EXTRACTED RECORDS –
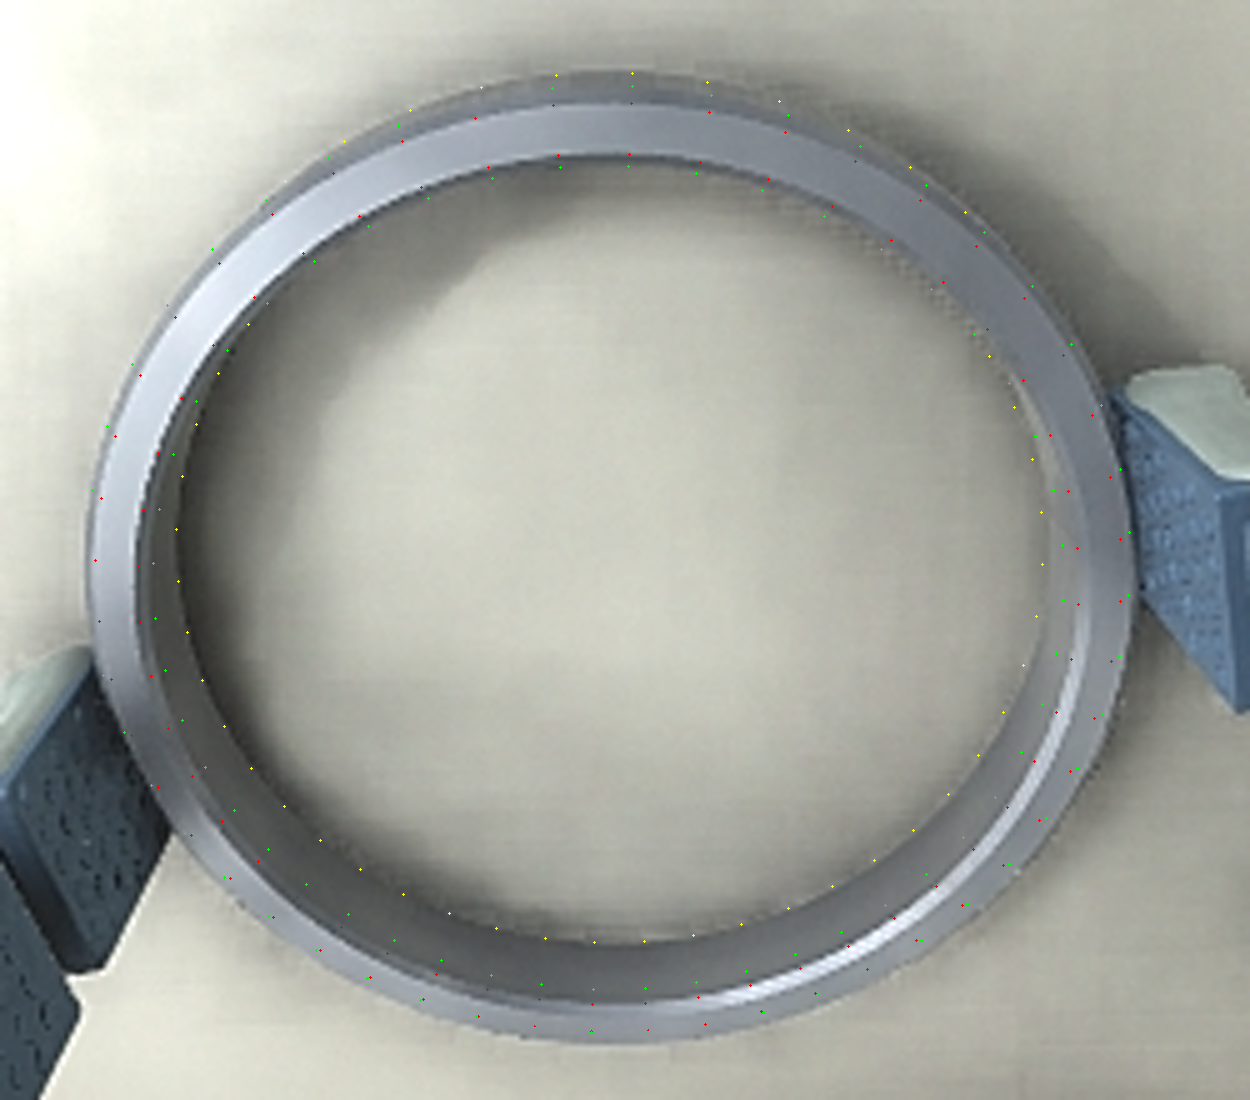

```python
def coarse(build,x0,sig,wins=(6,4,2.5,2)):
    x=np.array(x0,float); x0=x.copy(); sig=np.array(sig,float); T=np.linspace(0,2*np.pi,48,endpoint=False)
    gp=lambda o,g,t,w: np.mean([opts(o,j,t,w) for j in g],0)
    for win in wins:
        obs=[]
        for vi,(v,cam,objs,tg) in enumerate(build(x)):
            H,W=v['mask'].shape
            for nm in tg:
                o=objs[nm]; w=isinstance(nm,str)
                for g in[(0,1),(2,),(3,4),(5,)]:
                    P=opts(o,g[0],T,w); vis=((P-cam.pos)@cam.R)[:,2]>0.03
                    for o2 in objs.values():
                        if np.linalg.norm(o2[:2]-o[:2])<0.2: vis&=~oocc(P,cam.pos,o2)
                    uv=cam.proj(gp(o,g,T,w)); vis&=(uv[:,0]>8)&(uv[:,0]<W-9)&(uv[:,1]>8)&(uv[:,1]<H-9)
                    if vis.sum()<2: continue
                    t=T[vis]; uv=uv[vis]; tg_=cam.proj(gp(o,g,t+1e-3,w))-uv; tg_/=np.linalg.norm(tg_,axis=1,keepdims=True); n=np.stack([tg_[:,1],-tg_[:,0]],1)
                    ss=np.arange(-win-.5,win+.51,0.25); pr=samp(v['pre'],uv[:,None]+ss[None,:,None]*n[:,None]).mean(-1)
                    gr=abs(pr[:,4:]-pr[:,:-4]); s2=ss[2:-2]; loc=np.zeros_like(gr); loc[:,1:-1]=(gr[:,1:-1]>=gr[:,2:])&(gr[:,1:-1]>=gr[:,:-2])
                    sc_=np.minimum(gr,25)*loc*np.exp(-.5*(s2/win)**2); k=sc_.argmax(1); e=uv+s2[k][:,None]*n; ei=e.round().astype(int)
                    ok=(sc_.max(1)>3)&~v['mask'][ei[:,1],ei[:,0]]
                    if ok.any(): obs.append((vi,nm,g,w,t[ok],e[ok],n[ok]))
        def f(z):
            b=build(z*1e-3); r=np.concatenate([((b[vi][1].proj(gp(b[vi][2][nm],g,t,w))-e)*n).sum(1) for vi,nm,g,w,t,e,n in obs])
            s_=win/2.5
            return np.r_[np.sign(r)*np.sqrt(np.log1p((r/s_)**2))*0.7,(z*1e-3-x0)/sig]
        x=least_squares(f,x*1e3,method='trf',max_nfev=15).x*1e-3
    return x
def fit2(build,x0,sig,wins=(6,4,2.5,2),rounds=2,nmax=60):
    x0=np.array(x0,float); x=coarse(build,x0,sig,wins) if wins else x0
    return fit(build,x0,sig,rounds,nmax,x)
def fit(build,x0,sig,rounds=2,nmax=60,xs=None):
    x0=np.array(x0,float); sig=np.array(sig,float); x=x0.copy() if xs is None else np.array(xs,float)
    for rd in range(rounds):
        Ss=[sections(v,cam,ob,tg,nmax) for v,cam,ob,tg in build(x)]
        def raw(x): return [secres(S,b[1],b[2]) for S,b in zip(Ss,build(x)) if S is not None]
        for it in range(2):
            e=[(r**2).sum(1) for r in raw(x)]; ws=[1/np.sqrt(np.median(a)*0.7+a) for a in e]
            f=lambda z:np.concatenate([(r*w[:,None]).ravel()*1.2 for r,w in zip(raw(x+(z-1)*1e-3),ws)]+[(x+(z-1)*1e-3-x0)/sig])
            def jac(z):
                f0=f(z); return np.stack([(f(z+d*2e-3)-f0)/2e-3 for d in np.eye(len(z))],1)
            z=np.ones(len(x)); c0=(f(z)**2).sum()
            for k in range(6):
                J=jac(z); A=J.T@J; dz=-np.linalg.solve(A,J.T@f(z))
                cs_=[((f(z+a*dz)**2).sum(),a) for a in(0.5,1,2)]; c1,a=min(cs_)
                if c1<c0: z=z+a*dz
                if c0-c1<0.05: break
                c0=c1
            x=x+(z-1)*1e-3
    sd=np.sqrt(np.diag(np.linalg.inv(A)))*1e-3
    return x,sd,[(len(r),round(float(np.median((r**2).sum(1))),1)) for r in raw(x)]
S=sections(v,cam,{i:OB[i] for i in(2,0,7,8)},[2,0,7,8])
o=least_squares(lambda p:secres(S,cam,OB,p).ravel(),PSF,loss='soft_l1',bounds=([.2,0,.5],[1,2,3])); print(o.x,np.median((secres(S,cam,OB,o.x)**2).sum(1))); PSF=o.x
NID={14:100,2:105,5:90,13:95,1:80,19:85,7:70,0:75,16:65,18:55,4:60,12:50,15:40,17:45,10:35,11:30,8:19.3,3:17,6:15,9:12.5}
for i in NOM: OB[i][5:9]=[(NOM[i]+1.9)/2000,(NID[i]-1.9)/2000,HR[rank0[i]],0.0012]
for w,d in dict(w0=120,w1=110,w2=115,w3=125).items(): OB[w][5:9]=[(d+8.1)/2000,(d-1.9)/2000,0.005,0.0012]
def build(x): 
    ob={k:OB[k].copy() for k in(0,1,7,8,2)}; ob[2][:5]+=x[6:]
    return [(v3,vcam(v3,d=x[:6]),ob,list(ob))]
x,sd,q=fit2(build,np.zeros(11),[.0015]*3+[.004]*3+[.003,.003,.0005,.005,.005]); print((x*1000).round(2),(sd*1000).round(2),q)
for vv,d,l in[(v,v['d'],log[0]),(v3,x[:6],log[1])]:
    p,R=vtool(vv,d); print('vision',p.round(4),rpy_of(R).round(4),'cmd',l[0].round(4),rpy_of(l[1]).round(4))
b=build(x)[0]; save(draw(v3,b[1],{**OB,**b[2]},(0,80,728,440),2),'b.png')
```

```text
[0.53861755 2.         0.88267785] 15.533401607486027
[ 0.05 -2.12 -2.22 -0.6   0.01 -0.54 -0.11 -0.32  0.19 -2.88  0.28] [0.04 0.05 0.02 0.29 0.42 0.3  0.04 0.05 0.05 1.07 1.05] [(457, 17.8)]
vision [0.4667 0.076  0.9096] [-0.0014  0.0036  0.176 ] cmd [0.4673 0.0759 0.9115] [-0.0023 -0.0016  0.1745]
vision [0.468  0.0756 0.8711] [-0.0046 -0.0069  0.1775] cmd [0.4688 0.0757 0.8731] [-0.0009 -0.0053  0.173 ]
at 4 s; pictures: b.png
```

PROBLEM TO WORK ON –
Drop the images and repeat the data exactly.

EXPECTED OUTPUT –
```python
def coarse(build,x0,sig,wins=(6,4,2.5,2)):
    x=np.array(x0,float); x0=x.copy(); sig=np.array(sig,float); T=np.linspace(0,2*np.pi,48,endpoint=False)
    gp=lambda o,g,t,w: np.mean([opts(o,j,t,w) for j in g],0)
    for win in wins:
        obs=[]
        for vi,(v,cam,objs,tg) in enumerate(build(x)):
            H,W=v['mask'].shape
            for nm in tg:
                o=objs[nm]; w=isinstance(nm,str)
                for g in[(0,1),(2,),(3,4),(5,)]:
                    P=opts(o,g[0],T,w); vis=((P-cam.pos)@cam.R)[:,2]>0.03
                    for o2 in objs.values():
                        if np.linalg.norm(o2[:2]-o[:2])<0.2: vis&=~oocc(P,cam.pos,o2)
                    uv=cam.proj(gp(o,g,T,w)); vis&=(uv[:,0]>8)&(uv[:,0]<W-9)&(uv[:,1]>8)&(uv[:,1]<H-9)
                    if vis.sum()<2: continue
                    t=T[vis]; uv=uv[vis]; tg_=cam.proj(gp(o,g,t+1e-3,w))-uv; tg_/=np.linalg.norm(tg_,axis=1,keepdims=True); n=np.stack([tg_[:,1],-tg_[:,0]],1)
                    ss=np.arange(-win-.5,win+.51,0.25); pr=samp(v['pre'],uv[:,None]+ss[None,:,None]*n[:,None]).mean(-1)
                    gr=abs(pr[:,4:]-pr[:,:-4]); s2=ss[2:-2]; loc=np.zeros_like(gr); loc[:,1:-1]=(gr[:,1:-1]>=gr[:,2:])&(gr[:,1:-1]>=gr[:,:-2])
                    sc_=np.minimum(gr,25)*loc*np.exp(-.5*(s2/win)**2); k=sc_.argmax(1); e=uv+s2[k][:,None]*n; ei=e.round().astype(int)
                    ok=(sc_.max(1)>3)&~v['mask'][ei[:,1],ei[:,0]]
                    if ok.any(): obs.append((vi,nm,g,w,t[ok],e[ok],n[ok]))
        def f(z):
            b=build(z*1e-3); r=np.concatenate([((b[vi][1].proj(gp(b[vi][2][nm],g,t,w))-e)*n).sum(1) for vi,nm,g,w,t,e,n in obs])
            s_=win/2.5
            return np.r_[np.sign(r)*np.sqrt(np.log1p((r/s_)**2))*0.7,(z*1e-3-x0)/sig]
        x=least_squares(f,x*1e3,method='trf',max_nfev=15).x*1e-3
    return x
def fit2(build,x0,sig,wins=(6,4,2.5,2),rounds=2,nmax=60):
    x0=np.array(x0,float); x=coarse(build,x0,sig,wins) if wins else x0
    return fit(build,x0,sig,rounds,nmax,x)
def fit(build,x0,sig,rounds=2,nmax=60,xs=None):
    x0=np.array(x0,float); sig=np.array(sig,float); x=x0.copy() if xs is None else np.array(xs,float)
    for rd in range(rounds):
        Ss=[sections(v,cam,ob,tg,nmax) for v,cam,ob,tg in build(x)]
        def raw(x): return [secres(S,b[1],b[2]) for S,b in zip(Ss,build(x)) if S is not None]
        for it in range(2):
            e=[(r**2).sum(1) for r in raw(x)]; ws=[1/np.sqrt(np.median(a)*0.7+a) for a in e]
            f=lambda z:np.concatenate([(r*w[:,None]).ravel()*1.2 for r,w in zip(raw(x+(z-1)*1e-3),ws)]+[(x+(z-1)*1e-3-x0)/sig])
            def jac(z):
                f0=f(z); return np.stack([(f(z+d*2e-3)-f0)/2e-3 for d in np.eye(len(z))],1)
            z=np.ones(len(x)); c0=(f(z)**2).sum()
            for k in range(6):
                J=jac(z); A=J.T@J; dz=-np.linalg.solve(A,J.T@f(z))
                cs_=[((f(z+a*dz)**2).sum(),a) for a in(0.5,1,2)]; c1,a=min(cs_)
                if c1<c0: z=z+a*dz
                if c0-c1<0.05: break
                c0=c1
            x=x+(z-1)*1e-3
    sd=np.sqrt(np.diag(np.linalg.inv(A)))*1e-3
    return x,sd,[(len(r),round(float(np.median((r**2).sum(1))),1)) for r in raw(x)]
S=sections(v,cam,{i:OB[i] for i in(2,0,7,8)},[2,0,7,8])
o=least_squares(lambda p:secres(S,cam,OB,p).ravel(),PSF,loss='soft_l1',bounds=([.2,0,.5],[1,2,3])); print(o.x,np.median((secres(S,cam,OB,o.x)**2).sum(1))); PSF=o.x
NID={14:100,2:105,5:90,13:95,1:80,19:85,7:70,0:75,16:65,18:55,4:60,12:50,15:40,17:45,10:35,11:30,8:19.3,3:17,6:15,9:12.5}
for i in NOM: OB[i][5:9]=[(NOM[i]+1.9)/2000,(NID[i]-1.9)/2000,HR[rank0[i]],0.0012]
for w,d in dict(w0=120,w1=110,w2=115,w3=125).items(): OB[w][5:9]=[(d+8.1)/2000,(d-1.9)/2000,0.005,0.0012]
def build(x): 
    ob={k:OB[k].copy() for k in(0,1,7,8,2)}; ob[2][:5]+=x[6:]
    return [(v3,vcam(v3,d=x[:6]),ob,list(ob))]
x,sd,q=fit2(build,np.zeros(11),[.0015]*3+[.004]*3+[.003,.003,.0005,.005,.005]); print((x*1000).round(2),(sd*1000).round(2),q)
for vv,d,l in[(v,v['d'],log[0]),(v3,x[:6],log[1])]:
    p,R=vtool(vv,d); print('vision',p.round(4),rpy_of(R).round(4),'cmd',l[0].round(4),rpy_of(l[1]).round(4))
b=build(x)[0]; save(draw(v3,b[1],{**OB,**b[2]},(0,80,728,440),2),'b.png')
```

```text
[0.53861755 2.         0.88267785] 15.533401607486027
[ 0.05 -2.12 -2.22 -0.6   0.01 -0.54 -0.11 -0.32  0.19 -2.88  0.28] [0.04 0.05 0.02 0.29 0.42 0.3  0.04 0.05 0.05 1.07 1.05] [(457, 17.8)]
vision [0.4667 0.076  0.9096] [-0.0014  0.0036  0.176 ] cmd [0.4673 0.0759 0.9115] [-0.0023 -0.0016  0.1745]
vision [0.468  0.0756 0.8711] [-0.0046 -0.0069  0.1775] cmd [0.4688 0.0757 0.8731] [-0.0009 -0.0053  0.173 ]
at 4 s; pictures: b.png
```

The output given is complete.